Nadia Murad before she visited Yad Vashem..
(photo credit: SETH J. FRANTZMAN)
Nadia Murad, a survivor of the Yazidi genocide who won the Nobel Prize, will use the money to help build a hospital in Sinjar, an area of Iraq severely damaged by Islamic State. Murad has vowed to support efforts to rebuild Sinjar and Yazidi villages that still lie in ruins three years after they were liberated from ISIS.
Speaking in Sinjar on Friday, Murad said she would use the prize money from her recent Nobel Prize award to help build a hospital in the city. She said the hospital should serve the ill and those who were raped by ISIS. In August 2014 ISIS attacked the Yazidi minority of Iraq, systematically murdering more than 3,000 men and elderly women, and selling women and children into slavery. More than 3,000 women are still missing. Thousands were rescued, like Murad, who was able to escape ISIS. Although some of the survivors have received support in places like Germany, many women who survived brutal rape and slavery still suffer from lack of basic care.

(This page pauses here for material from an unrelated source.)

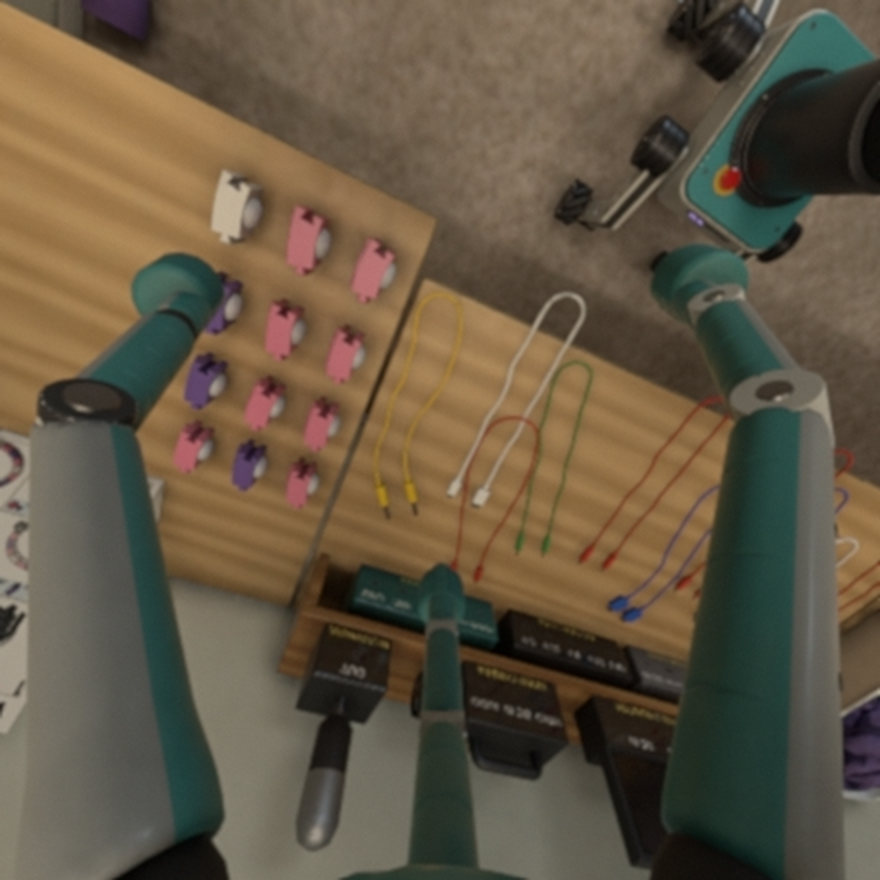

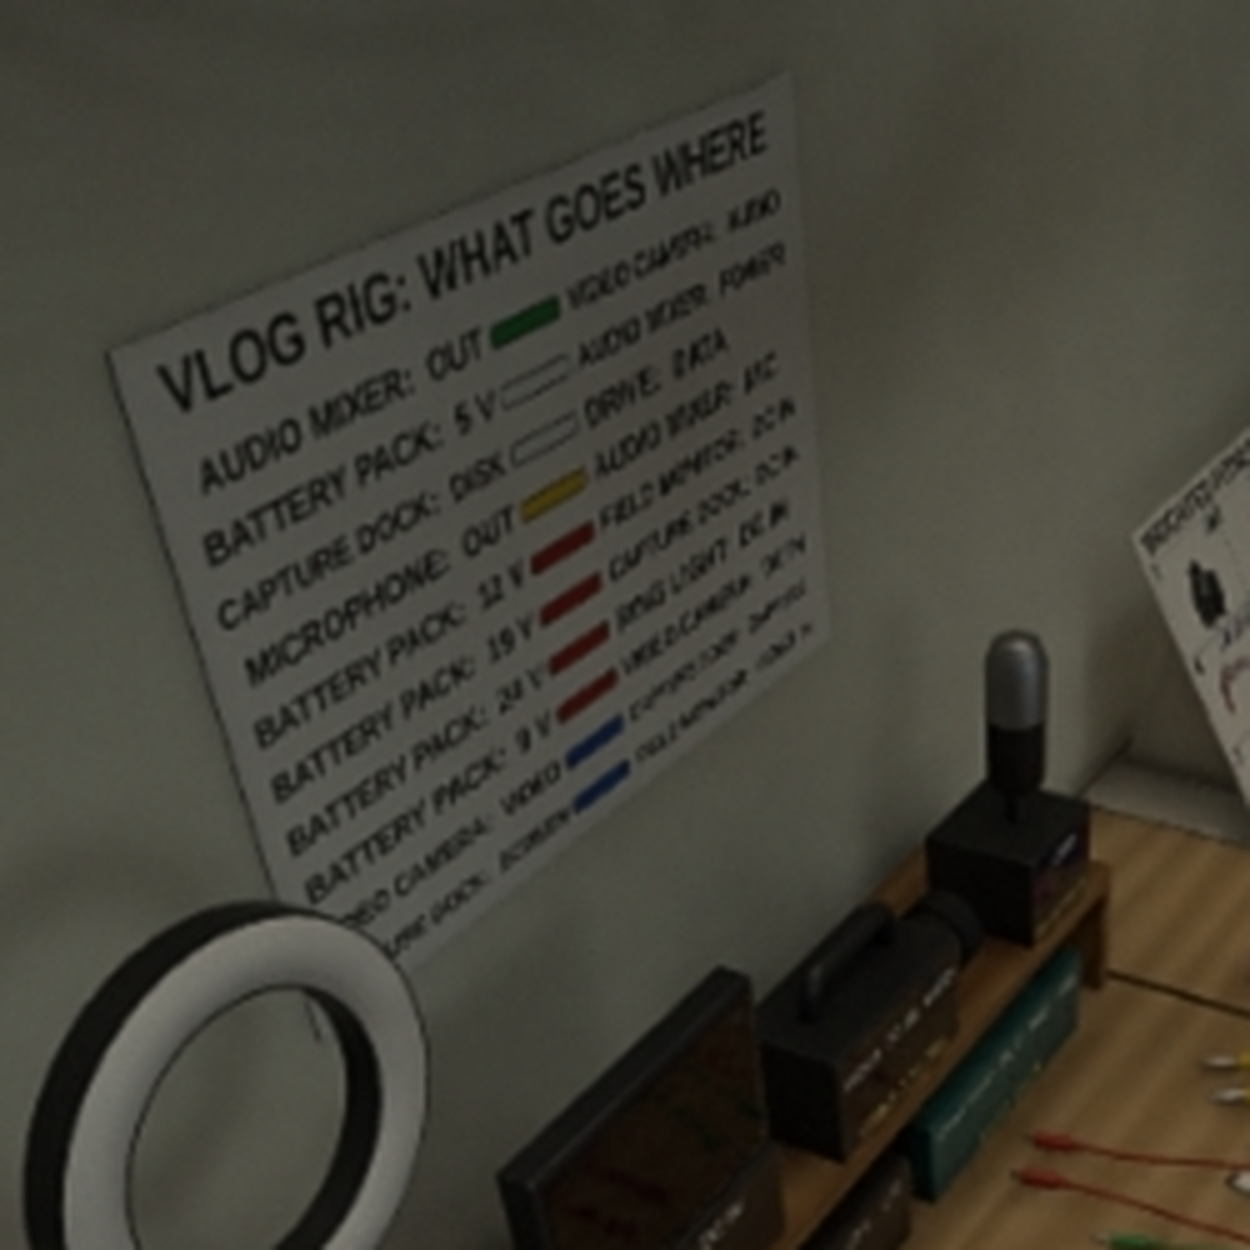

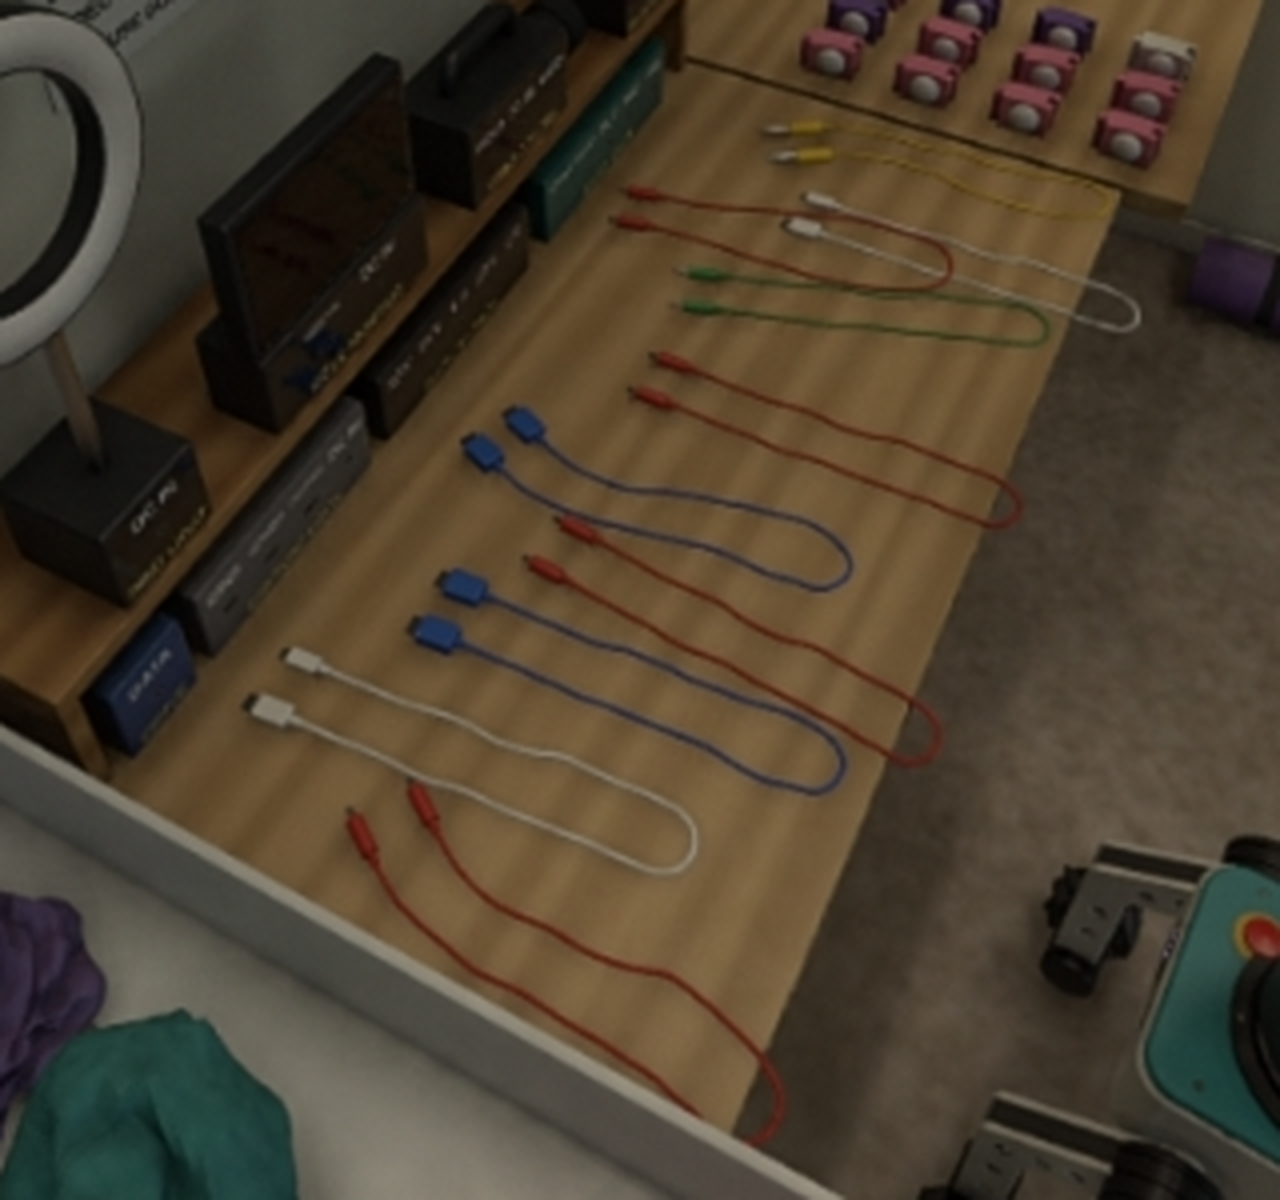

In addition, around 400,000 Yazidis still are displaced from their areas in northern Iraq, many of them living in internally displaced person (IDP) camps in the Kurdistan region. On Saturday a road was opened linking Dohuk and Sinjar.
Although some Yazidis areas were liberated in the fall of 2015, many people were unable to return. In October 2017, Iraqi security forces and a group of Shi’ite militias clashed with Kurdish Peshmerga as Iraq’s federal government took Sinjar from the Kurdish forces who had helped liberate it. Since then the Suhela road was closed. The tens of thousands of people living in Sinjar lack basic services, including hospitals and clinics. Many complain that the government has invested in Mosul while they fear going there. Mosul was where many Yazidis were sold into slavery or taken before being sent to Syria. Turkey has also launched airstrikes on Yazidi areas of Sinjar, claiming that the Kurdistan Workers Party (PKK) has outposts there. The PKK and its People’s Protection Units (YPG) allies in Syria helped save tens of thousands of Yazidis in 2014 when ISIS attacked, shielding them and helping them flee to Syria before they returned to Iraq.
Murad has campaigned for support for rebuilding of Sinjar. She met Iraq’s President Barham Salih last week and then met with Kurdish officials Masrour Barzani and Nechirvan Barzani. Salih said: “We must work relentlessly to free Yazidi women remaining in ISIS captivity, reconstruct Sinjar.” The Kurdish officials also vowed to support Yazidis. On Friday Yazidis, celebrated a holiday in northern Iraq. Murad travelled to the Doha Forum over the weekend. She praised Western governments, including Canada, France, Germany and Australia, for helping but noted that Iraq has not done enough to recognize the genocide of Yazidis.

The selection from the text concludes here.